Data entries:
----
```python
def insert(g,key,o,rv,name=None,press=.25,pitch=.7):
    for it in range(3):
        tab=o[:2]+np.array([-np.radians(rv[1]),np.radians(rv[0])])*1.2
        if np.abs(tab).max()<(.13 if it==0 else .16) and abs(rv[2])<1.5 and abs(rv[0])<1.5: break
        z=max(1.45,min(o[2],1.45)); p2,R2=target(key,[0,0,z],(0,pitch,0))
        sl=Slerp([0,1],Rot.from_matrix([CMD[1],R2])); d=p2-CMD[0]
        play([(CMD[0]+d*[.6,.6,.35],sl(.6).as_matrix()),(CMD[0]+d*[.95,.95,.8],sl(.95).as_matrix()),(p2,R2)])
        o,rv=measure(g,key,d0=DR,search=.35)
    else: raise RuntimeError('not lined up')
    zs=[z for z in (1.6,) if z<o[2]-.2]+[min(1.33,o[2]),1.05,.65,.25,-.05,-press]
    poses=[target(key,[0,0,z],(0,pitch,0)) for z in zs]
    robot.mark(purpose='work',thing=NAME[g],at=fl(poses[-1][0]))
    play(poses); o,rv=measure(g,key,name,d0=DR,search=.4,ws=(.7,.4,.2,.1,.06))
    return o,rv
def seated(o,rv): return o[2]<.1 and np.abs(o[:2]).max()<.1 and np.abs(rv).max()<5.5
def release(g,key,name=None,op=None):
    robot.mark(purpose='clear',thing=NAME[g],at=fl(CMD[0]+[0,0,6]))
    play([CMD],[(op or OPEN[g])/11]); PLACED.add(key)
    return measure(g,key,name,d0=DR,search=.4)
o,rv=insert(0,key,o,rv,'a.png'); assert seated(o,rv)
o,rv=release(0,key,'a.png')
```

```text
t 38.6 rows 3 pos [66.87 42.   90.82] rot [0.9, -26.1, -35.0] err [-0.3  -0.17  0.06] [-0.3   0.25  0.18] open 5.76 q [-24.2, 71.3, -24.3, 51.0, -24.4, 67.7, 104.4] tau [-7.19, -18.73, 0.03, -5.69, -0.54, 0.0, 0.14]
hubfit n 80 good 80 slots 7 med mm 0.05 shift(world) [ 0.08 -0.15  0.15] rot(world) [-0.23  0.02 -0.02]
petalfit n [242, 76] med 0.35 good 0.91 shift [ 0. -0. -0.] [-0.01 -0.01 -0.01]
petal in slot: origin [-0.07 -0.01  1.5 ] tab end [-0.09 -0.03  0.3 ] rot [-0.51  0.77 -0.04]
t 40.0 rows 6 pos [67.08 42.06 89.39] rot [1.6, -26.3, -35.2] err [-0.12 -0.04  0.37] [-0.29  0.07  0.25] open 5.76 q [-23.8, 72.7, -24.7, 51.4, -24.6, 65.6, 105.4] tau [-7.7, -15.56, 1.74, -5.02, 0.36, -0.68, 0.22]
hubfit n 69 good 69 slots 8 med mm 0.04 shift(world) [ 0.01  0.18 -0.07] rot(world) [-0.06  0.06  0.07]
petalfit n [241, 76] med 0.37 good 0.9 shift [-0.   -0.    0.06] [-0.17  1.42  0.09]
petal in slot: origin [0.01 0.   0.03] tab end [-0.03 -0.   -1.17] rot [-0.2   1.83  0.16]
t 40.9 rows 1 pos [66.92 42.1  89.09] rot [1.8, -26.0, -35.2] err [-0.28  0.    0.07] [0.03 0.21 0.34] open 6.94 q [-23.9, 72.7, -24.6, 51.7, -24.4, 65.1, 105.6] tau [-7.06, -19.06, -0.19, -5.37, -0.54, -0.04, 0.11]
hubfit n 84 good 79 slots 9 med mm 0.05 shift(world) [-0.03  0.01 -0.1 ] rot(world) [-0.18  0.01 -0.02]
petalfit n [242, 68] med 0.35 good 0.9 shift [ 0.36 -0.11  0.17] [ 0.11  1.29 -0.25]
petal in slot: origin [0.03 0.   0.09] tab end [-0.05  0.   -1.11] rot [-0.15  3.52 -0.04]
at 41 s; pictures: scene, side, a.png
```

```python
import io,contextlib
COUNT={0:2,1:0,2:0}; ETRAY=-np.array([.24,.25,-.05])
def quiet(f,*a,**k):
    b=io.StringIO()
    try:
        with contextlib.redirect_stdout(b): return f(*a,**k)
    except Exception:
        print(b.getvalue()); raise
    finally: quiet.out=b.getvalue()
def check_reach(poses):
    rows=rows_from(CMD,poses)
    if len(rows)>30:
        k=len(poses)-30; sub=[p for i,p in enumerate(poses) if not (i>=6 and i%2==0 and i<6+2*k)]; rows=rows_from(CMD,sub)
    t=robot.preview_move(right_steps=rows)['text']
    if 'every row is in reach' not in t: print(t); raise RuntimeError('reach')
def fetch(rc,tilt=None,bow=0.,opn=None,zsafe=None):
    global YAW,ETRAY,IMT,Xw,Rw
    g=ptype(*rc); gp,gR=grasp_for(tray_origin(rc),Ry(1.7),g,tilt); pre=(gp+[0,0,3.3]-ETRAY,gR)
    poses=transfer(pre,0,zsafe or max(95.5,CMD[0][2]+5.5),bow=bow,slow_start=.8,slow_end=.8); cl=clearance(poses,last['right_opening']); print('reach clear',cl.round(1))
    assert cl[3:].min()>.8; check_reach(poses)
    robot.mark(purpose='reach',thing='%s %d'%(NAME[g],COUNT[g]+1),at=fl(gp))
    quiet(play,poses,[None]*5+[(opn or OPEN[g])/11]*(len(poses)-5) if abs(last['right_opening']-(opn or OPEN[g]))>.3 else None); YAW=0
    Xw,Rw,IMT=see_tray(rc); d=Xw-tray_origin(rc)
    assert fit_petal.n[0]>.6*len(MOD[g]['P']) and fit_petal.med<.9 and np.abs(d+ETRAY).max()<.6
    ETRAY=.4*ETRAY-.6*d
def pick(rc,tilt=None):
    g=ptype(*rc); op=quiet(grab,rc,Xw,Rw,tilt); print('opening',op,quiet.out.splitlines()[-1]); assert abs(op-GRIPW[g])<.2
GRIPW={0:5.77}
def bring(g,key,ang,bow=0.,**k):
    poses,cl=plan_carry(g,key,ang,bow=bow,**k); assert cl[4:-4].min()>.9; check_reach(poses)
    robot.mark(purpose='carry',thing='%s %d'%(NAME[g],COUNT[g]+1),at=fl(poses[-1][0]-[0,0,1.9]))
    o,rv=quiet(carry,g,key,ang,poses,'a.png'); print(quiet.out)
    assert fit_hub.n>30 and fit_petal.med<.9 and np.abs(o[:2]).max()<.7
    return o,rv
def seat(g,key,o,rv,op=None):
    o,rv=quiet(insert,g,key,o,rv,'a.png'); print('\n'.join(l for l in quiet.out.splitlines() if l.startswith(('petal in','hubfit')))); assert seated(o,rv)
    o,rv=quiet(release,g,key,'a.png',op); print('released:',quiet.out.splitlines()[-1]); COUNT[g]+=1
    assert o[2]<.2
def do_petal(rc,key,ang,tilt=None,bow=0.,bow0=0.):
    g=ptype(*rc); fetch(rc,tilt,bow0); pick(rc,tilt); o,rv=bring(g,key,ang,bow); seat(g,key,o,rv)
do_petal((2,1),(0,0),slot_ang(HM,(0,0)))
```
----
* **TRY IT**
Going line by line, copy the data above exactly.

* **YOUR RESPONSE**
```python
def insert(g,key,o,rv,name=None,press=.25,pitch=.7):
    for it in range(3):
        tab=o[:2]+np.array([-np.radians(rv[1]),np.radians(rv[0])])*1.2
        if np.abs(tab).max()<(.13 if it==0 else .16) and abs(rv[2])<1.5 and abs(rv[0])<1.5: break
        z=max(1.45,min(o[2],1.45)); p2,R2=target(key,[0,0,z],(0,pitch,0))
        sl=Slerp([0,1],Rot.from_matrix([CMD[1],R2])); d=p2-CMD[0]
        play([(CMD[0]+d*[.6,.6,.35],sl(.6).as_matrix()),(CMD[0]+d*[.95,.95,.8],sl(.95).as_matrix()),(p2,R2)])
        o,rv=measure(g,key,d0=DR,search=.35)
    else: raise RuntimeError('not lined up')
    zs=[z for z in (1.6,) if z<o[2]-.2]+[min(1.33,o[2]),1.05,.65,.25,-.05,-press]
    poses=[target(key,[0,0,z],(0,pitch,0)) for z in zs]
    robot.mark(purpose='work',thing=NAME[g],at=fl(poses[-1][0]))
    play(poses); o,rv=measure(g,key,name,d0=DR,search=.4,ws=(.7,.4,.2,.1,.06))
    return o,rv
def seated(o,rv): return o[2]<.1 and np.abs(o[:2]).max()<.1 and np.abs(rv).max()<5.5
def release(g,key,name=None,op=None):
    robot.mark(purpose='clear',thing=NAME[g],at=fl(CMD[0]+[0,0,6]))
    play([CMD],[(op or OPEN[g])/11]); PLACED.add(key)
    return measure(g,key,name,d0=DR,search=.4)
o,rv=insert(0,key,o,rv,'a.png'); assert seated(o,rv)
o,rv=release(0,key,'a.png')
```

```text
t 38.6 rows 3 pos [66.87 42.   90.82] rot [0.9, -26.1, -35.0] err [-0.3  -0.17  0.06] [-0.3   0.25  0.18] open 5.76 q [-24.2, 71.3, -24.3, 51.0, -24.4, 67.7, 104.4] tau [-7.19, -18.73, 0.03, -5.69, -0.54, 0.0, 0.14]
hubfit n 80 good 80 slots 7 med mm 0.05 shift(world) [ 0.08 -0.15  0.15] rot(world) [-0.23  0.02 -0.02]
petalfit n [242, 76] med 0.35 good 0.91 shift [ 0. -0. -0.] [-0.01 -0.01 -0.01]
petal in slot: origin [-0.07 -0.01  1.5 ] tab end [-0.09 -0.03  0.3 ] rot [-0.51  0.77 -0.04]
t 40.0 rows 6 pos [67.08 42.06 89.39] rot [1.6, -26.3, -35.2] err [-0.12 -0.04  0.37] [-0.29  0.07  0.25] open 5.76 q [-23.8, 72.7, -24.7, 51.4, -24.6, 65.6, 105.4] tau [-7.7, -15.56, 1.74, -5.02, 0.36, -0.68, 0.22]
hubfit n 69 good 69 slots 8 med mm 0.04 shift(world) [ 0.01  0.18 -0.07] rot(world) [-0.06  0.06  0.07]
petalfit n [241, 76] med 0.37 good 0.9 shift [-0.   -0.    0.06] [-0.17  1.42  0.09]
petal in slot: origin [0.01 0.   0.03] tab end [-0.03 -0.   -1.17] rot [-0.2   1.83  0.16]
t 40.9 rows 1 pos [66.92 42.1  89.09] rot [1.8, -26.0, -35.2] err [-0.28  0.    0.07] [0.03 0.21 0.34] open 6.94 q [-23.9, 72.7, -24.6, 51.7, -24.4, 65.1, 105.6] tau [-7.06, -19.06, -0.19, -5.37, -0.54, -0.04, 0.11]
hubfit n 84 good 79 slots 9 med mm 0.05 shift(world) [-0.03  0.01 -0.1 ] rot(world) [-0.18  0.01 -0.02]
petalfit n [242, 68] med 0.35 good 0.9 shift [ 0.36 -0.11  0.17] [ 0.11  1.29 -0.25]
petal in slot: origin [0.03 0.   0.09] tab end [-0.05  0.   -1.11] rot [-0.15  3.52 -0.04]
at 41 s; pictures: scene, side, a.png
```

```python
import io,contextlib
COUNT={0:2,1:0,2:0}; ETRAY=-np.array([.24,.25,-.05])
def quiet(f,*a,**k):
    b=io.StringIO()
    try:
        with contextlib.redirect_stdout(b): return f(*a,**k)
    except Exception:
        print(b.getvalue()); raise
    finally: quiet.out=b.getvalue()
def check_reach(poses):
    rows=rows_from(CMD,poses)
    if len(rows)>30:
        k=len(poses)-30; sub=[p for i,p in enumerate(poses) if not (i>=6 and i%2==0 and i<6+2*k)]; rows=rows_from(CMD,sub)
    t=robot.preview_move(right_steps=rows)['text']
    if 'every row is in reach' not in t: print(t); raise RuntimeError('reach')
def fetch(rc,tilt=None,bow=0.,opn=None,zsafe=None):
    global YAW,ETRAY,IMT,Xw,Rw
    g=ptype(*rc); gp,gR=grasp_for(tray_origin(rc),Ry(1.7),g,tilt); pre=(gp+[0,0,3.3]-ETRAY,gR)
    poses=transfer(pre,0,zsafe or max(95.5,CMD[0][2]+5.5),bow=bow,slow_start=.8,slow_end=.8); cl=clearance(poses,last['right_opening']); print('reach clear',cl.round(1))
    assert cl[3:].min()>.8; check_reach(poses)
    robot.mark(purpose='reach',thing='%s %d'%(NAME[g],COUNT[g]+1),at=fl(gp))
    quiet(play,poses,[None]*5+[(opn or OPEN[g])/11]*(len(poses)-5) if abs(last['right_opening']-(opn or OPEN[g]))>.3 else None); YAW=0
    Xw,Rw,IMT=see_tray(rc); d=Xw-tray_origin(rc)
    assert fit_petal.n[0]>.6*len(MOD[g]['P']) and fit_petal.med<.9 and np.abs(d+ETRAY).max()<.6
    ETRAY=.4*ETRAY-.6*d
def pick(rc,tilt=None):
    g=ptype(*rc); op=quiet(grab,rc,Xw,Rw,tilt); print('opening',op,quiet.out.splitlines()[-1]); assert abs(op-GRIPW[g])<.2
GRIPW={0:5.77}
def bring(g,key,ang,bow=0.,**k):
    poses,cl=plan_carry(g,key,ang,bow=bow,**k); assert cl[4:-4].min()>.9; check_reach(poses)
    robot.mark(purpose='carry',thing='%s %d'%(NAME[g],COUNT[g]+1),at=fl(poses[-1][0]-[0,0,1.9]))
    o,rv=quiet(carry,g,key,ang,poses,'a.png'); print(quiet.out)
    assert fit_hub.n>30 and fit_petal.med<.9 and np.abs(o[:2]).max()<.7
    return o,rv
def seat(g,key,o,rv,op=None):
    o,rv=quiet(insert,g,key,o,rv,'a.png'); print('\n'.join(l for l in quiet.out.splitlines() if l.startswith(('petal in','hubfit')))); assert seated(o,rv)
    o,rv=quiet(release,g,key,'a.png',op); print('released:',quiet.out.splitlines()[-1]); COUNT[g]+=1
    assert o[2]<.2
def do_petal(rc,key,ang,tilt=None,bow=0.,bow0=0.):
    g=ptype(*rc); fetch(rc,tilt,bow0); pick(rc,tilt); o,rv=bring(g,key,ang,bow); seat(g,key,o,rv)
do_petal((2,1),(0,0),slot_ang(HM,(0,0)))
```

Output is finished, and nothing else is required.